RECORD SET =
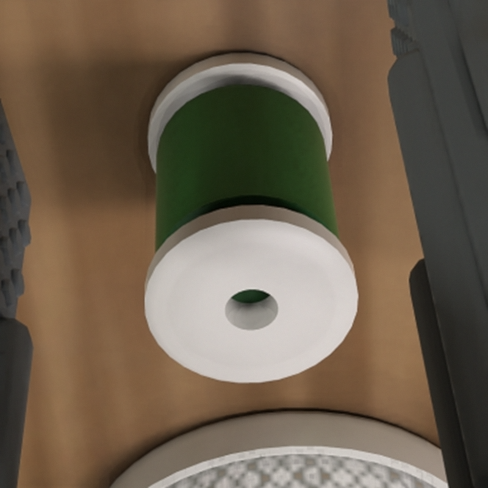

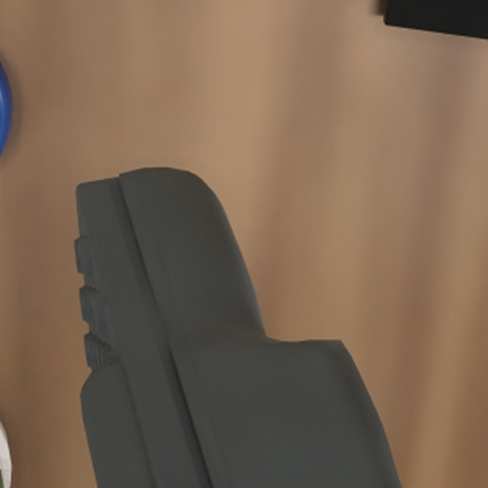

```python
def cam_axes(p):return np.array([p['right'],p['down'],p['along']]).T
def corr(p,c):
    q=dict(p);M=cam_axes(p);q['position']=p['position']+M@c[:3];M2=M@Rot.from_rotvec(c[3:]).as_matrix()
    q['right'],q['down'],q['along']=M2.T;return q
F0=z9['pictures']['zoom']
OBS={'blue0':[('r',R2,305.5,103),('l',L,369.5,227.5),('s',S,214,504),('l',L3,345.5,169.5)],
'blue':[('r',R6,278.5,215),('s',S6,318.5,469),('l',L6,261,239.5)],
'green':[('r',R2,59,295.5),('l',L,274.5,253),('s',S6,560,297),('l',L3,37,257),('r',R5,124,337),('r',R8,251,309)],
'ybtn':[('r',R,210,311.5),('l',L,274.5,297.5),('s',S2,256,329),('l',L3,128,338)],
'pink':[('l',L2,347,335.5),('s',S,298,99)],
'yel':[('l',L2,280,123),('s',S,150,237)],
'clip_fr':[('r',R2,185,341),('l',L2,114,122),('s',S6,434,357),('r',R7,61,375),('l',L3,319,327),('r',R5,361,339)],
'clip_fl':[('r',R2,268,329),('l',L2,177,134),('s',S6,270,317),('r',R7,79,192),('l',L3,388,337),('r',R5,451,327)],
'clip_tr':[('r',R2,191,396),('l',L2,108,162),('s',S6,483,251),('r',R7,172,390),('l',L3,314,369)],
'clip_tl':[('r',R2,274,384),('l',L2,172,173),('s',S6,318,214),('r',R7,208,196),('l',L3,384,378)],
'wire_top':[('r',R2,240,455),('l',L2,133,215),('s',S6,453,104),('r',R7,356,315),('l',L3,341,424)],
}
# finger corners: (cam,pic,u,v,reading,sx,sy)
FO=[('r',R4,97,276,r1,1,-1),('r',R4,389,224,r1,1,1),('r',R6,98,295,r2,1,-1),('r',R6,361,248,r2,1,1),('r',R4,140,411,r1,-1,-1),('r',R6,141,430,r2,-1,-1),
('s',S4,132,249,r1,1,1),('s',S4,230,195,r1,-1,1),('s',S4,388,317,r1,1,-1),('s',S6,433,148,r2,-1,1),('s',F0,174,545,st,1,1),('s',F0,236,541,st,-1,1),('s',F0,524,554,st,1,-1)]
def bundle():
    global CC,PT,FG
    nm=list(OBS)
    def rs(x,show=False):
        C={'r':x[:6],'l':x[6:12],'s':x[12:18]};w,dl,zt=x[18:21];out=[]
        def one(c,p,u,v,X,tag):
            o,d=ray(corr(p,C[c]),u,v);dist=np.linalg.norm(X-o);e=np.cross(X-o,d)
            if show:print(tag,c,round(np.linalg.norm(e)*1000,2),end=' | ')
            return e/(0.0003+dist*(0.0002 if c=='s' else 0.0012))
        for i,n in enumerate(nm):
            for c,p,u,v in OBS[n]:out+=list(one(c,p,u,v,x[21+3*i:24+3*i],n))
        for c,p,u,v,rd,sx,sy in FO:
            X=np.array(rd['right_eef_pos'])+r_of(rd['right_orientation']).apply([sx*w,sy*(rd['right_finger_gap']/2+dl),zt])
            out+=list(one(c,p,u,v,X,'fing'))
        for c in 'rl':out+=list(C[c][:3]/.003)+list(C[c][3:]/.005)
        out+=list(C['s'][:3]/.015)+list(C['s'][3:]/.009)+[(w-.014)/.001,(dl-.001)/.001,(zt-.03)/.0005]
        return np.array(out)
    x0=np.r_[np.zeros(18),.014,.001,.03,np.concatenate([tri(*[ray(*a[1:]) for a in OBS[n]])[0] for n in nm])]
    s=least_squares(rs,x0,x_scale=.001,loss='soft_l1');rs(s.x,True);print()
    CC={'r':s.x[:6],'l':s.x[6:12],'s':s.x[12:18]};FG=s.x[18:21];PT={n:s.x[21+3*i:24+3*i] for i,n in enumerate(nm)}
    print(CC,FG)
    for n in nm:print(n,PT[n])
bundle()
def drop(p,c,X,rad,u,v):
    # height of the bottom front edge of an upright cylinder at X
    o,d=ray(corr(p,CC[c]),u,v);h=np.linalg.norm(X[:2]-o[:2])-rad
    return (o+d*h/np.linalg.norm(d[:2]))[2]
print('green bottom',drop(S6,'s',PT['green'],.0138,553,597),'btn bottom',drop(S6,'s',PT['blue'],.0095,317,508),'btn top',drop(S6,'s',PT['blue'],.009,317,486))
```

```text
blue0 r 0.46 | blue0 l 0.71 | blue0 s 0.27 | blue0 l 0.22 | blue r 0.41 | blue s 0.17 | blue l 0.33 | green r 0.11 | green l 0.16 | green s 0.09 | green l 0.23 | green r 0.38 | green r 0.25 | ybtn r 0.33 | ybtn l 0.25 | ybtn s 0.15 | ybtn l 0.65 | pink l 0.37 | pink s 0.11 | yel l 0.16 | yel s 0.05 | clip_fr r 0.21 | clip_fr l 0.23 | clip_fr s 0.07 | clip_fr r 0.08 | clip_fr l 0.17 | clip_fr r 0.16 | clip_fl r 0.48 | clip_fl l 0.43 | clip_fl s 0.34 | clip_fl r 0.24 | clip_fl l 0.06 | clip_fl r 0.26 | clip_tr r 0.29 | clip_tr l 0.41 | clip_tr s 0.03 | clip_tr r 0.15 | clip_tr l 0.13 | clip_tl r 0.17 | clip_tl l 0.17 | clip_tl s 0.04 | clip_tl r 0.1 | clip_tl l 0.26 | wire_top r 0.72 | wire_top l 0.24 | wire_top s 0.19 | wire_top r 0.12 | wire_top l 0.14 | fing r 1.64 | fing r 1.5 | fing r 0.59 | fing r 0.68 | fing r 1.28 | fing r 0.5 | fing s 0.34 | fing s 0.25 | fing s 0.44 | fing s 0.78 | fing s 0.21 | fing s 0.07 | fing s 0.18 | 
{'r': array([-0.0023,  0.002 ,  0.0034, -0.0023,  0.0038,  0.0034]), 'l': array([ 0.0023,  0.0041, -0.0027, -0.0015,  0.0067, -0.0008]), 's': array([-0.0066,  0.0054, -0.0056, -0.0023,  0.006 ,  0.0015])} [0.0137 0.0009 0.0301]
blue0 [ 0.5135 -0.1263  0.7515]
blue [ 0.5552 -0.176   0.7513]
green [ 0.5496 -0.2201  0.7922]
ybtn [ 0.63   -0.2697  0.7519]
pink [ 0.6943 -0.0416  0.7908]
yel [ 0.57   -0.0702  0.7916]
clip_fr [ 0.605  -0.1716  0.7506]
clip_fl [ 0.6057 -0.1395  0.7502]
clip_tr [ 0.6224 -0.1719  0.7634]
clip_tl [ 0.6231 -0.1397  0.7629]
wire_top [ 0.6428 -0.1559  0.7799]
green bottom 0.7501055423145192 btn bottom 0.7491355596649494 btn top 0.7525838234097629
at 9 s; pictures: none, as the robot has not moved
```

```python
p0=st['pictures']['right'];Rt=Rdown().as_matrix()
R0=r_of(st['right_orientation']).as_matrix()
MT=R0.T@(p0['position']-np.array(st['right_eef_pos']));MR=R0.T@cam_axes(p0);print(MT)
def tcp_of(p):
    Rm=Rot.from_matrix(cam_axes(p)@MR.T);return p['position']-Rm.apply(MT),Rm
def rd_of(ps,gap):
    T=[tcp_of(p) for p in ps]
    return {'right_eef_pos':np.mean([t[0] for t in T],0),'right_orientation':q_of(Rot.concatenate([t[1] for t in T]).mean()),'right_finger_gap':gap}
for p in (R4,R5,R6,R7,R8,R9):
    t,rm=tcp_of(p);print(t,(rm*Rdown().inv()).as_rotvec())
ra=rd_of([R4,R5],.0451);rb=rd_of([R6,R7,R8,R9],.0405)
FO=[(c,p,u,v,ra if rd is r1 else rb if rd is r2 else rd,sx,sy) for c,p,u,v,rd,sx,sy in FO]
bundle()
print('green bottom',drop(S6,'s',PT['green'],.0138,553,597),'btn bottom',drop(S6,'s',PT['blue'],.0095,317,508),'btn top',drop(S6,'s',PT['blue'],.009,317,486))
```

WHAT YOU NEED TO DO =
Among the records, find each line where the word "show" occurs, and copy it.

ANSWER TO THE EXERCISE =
    def rs(x,show=False):
            if show:print(tag,c,round(np.linalg.norm(e)*1000,2),end=' | ')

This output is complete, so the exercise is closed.